How do you provide a default type for generics?
The compiler can infer the type arguments on methods most of the time based on the type of the arguments passed:
public void DoSomething<T>(T test) {
}
can be called with
DoSomething(4); // = DoSomething<int>(4);
DoSomething(MyEnum.SomeValue); // = DoSomething<MyEnum>(MyEnum.SomeValue);
By the way, you can have non-generic overloads of a generic method too.

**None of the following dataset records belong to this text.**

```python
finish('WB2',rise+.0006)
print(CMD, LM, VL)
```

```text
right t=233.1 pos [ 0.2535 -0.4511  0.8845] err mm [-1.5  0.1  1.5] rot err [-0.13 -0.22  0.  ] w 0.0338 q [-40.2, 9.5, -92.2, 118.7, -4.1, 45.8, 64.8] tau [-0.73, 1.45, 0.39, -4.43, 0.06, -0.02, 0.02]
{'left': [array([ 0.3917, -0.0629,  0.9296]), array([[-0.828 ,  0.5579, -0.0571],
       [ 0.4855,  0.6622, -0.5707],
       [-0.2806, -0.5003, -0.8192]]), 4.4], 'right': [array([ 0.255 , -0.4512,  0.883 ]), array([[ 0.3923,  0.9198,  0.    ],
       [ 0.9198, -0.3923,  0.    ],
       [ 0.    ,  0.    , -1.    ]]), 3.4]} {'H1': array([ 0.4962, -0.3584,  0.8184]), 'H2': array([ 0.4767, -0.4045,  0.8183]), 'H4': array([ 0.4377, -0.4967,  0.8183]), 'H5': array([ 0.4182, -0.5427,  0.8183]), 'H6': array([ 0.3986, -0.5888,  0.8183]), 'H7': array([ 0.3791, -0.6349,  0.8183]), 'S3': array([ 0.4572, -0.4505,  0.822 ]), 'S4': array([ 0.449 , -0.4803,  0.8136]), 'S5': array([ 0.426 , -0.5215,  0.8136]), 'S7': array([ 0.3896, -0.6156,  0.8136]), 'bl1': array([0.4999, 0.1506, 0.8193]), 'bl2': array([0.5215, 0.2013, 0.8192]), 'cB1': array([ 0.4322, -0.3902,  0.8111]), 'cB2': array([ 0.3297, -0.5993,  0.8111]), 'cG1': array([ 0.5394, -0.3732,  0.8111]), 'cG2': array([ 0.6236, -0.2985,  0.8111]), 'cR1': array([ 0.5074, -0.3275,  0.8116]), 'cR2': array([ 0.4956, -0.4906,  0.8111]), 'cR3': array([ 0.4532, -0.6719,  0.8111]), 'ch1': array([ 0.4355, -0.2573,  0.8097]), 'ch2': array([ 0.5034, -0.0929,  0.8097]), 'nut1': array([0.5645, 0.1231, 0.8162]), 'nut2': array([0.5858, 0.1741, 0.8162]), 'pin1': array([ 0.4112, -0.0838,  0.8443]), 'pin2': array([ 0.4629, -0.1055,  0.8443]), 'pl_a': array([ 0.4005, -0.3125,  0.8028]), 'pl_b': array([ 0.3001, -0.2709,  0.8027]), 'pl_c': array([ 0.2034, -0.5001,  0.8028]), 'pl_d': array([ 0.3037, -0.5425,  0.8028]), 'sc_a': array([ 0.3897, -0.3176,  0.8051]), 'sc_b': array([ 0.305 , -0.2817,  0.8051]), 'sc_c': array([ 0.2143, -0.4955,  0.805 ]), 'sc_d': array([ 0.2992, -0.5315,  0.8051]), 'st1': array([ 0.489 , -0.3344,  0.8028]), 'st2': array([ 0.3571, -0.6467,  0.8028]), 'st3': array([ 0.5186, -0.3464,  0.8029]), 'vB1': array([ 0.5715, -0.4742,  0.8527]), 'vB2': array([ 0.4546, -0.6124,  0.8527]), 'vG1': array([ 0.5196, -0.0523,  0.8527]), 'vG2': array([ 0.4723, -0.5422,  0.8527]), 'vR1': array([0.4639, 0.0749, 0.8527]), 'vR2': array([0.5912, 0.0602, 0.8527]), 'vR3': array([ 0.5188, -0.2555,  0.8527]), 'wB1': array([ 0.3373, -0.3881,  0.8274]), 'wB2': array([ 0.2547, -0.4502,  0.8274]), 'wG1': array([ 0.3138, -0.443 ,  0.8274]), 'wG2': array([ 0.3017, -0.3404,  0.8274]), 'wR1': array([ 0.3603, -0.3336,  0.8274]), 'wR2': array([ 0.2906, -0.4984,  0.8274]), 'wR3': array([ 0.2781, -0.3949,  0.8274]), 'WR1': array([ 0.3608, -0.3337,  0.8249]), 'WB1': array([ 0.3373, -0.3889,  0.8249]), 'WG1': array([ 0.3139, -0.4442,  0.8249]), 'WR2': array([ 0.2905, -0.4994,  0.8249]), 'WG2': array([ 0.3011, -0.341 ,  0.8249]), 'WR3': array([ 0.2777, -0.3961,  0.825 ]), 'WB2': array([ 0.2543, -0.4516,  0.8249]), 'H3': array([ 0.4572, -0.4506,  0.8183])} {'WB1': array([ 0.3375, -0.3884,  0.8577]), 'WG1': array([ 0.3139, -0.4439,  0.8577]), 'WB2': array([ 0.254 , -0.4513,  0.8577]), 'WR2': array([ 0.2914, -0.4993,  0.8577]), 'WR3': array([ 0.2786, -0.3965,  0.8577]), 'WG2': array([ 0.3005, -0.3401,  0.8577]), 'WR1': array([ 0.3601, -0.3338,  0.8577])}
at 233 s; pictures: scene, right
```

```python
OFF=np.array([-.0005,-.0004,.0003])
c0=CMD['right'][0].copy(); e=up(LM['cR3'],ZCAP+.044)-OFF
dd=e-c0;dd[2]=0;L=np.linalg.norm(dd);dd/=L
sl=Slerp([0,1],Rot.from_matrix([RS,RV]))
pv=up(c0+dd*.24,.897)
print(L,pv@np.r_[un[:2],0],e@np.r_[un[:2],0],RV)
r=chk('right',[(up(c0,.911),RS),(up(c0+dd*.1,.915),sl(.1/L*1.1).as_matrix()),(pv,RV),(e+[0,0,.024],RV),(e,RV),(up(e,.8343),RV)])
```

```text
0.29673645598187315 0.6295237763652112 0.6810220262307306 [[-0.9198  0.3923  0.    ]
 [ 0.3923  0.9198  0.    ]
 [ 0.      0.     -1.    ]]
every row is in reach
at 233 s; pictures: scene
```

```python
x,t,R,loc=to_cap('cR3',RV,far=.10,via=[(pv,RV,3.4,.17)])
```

You can't do it in the definition of the class:
var foo = new MyGenericClass(); // defaults to integer... this doesn't work
var bar = new MyGenericClass<MyEnum>(); // T is a MyEnum
If really value the implicitness of the default type being int, you'll have to do it with a static factory method, although I don't see the value of it.
public class MyGenericClass<T>
{
public static MyGenericClass<T> Create()
{
return new MyGenericClass<T>();
}
public static MyGenericClass<int> CreateDefault()
{
return new MyGenericClass<int>();
}
}
See below for how you really don't benefit from the above.
var foo = MyGenericClass<MyEnum>.Create();
var bar1 = MyGenericClass.CreateDefault(); // doesn't work
var bar2 = MyGenericClass<int>.CreateDefault(); // works, but what's the point
If you want to take it even farther, you can create a static factory class that will solve this, but that's an even more ridiculous solution if you're doing it for no other reason than to provide a default type:
public static class MyGenericClassFactory
{
public static MyGenericClass<T> Create<T>()
{
return new MyGenericClass<T>();
}
public static MyGenericClass<int> Create()
{
return new MyGenericClass<int>();
}
}
var foo = MyGenericClassFactory.Create(); // now we have an int definition
var bar = MyGenericClassFactory.Create<MyEnum>();
Keep your original version (non-generic version) and create a generic version of it.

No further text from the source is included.